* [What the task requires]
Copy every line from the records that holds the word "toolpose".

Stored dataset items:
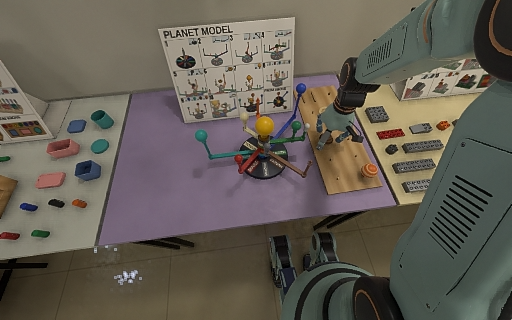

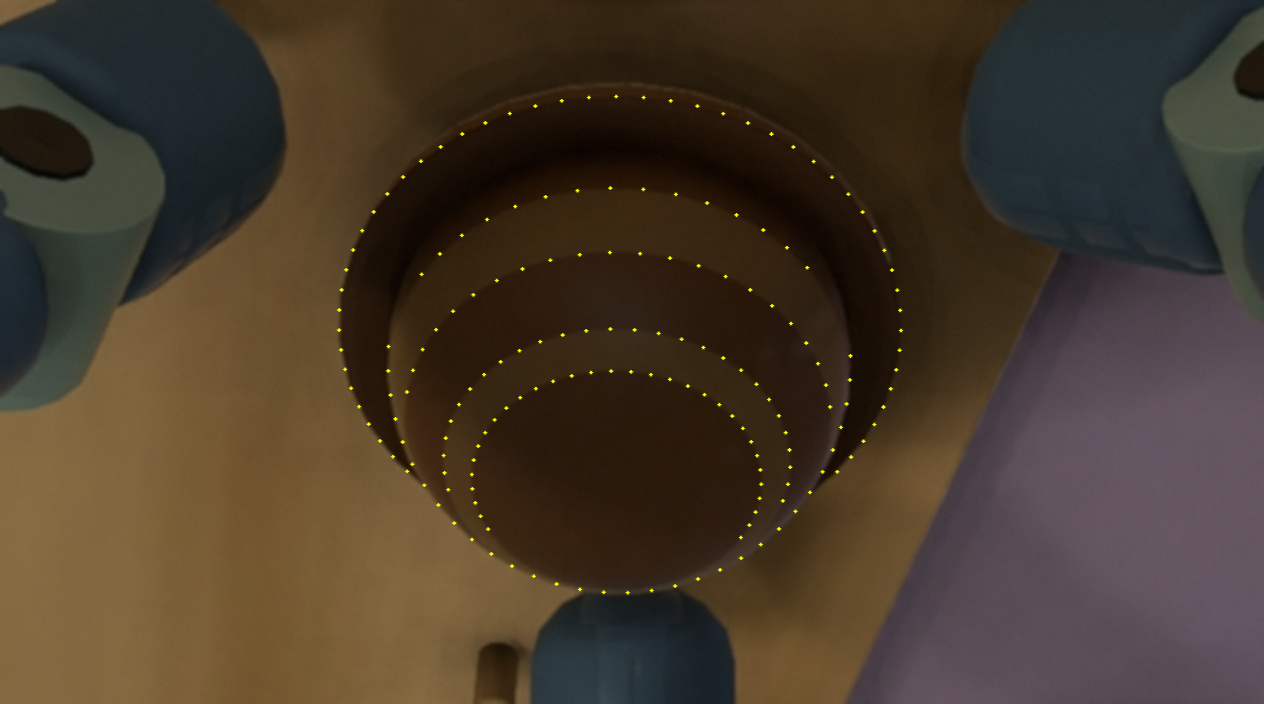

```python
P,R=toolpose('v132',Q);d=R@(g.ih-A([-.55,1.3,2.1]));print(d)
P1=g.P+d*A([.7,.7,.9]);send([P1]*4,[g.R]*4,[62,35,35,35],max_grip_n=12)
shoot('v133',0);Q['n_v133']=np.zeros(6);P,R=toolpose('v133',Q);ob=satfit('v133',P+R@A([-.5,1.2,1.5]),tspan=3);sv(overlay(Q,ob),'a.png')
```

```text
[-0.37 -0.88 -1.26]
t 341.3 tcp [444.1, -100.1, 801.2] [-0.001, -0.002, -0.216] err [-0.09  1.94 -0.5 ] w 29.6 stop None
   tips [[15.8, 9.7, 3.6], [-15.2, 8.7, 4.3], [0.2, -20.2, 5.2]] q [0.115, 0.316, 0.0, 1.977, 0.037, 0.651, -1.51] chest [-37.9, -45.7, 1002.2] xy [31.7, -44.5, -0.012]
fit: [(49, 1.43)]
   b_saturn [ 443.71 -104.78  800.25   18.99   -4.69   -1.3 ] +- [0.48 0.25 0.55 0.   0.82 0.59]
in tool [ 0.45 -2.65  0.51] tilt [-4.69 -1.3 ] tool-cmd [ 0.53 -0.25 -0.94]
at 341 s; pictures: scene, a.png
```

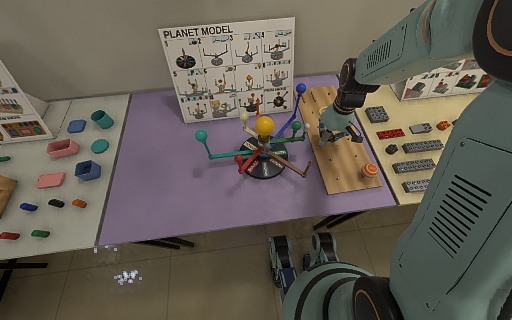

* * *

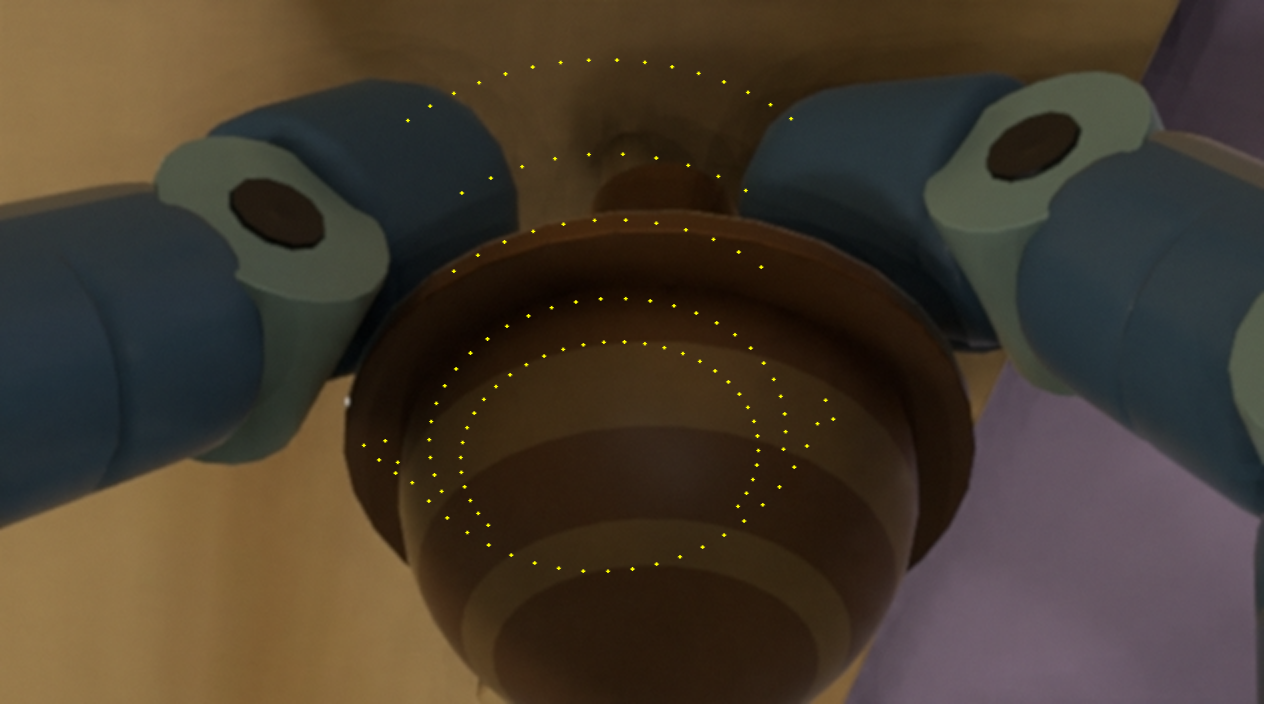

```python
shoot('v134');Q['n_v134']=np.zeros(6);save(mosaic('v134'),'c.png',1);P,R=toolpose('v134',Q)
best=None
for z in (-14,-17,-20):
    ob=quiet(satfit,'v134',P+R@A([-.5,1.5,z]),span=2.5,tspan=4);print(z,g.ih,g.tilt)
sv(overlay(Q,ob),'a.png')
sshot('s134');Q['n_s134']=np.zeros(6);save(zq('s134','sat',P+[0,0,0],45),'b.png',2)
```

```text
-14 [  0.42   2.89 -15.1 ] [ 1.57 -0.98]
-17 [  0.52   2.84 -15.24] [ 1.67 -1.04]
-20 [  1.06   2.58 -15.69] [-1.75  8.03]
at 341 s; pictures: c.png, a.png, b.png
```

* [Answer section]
P,R=toolpose('v132',Q);d=R@(g.ih-A([-.55,1.3,2.1]));print(d)
shoot('v133',0);Q['n_v133']=np.zeros(6);P,R=toolpose('v133',Q);ob=satfit('v133',P+R@A([-.5,1.2,1.5]),tspan=3);sv(overlay(Q,ob),'a.png')
shoot('v134');Q['n_v134']=np.zeros(6);save(mosaic('v134'),'c.png',1);P,R=toolpose('v134',Q)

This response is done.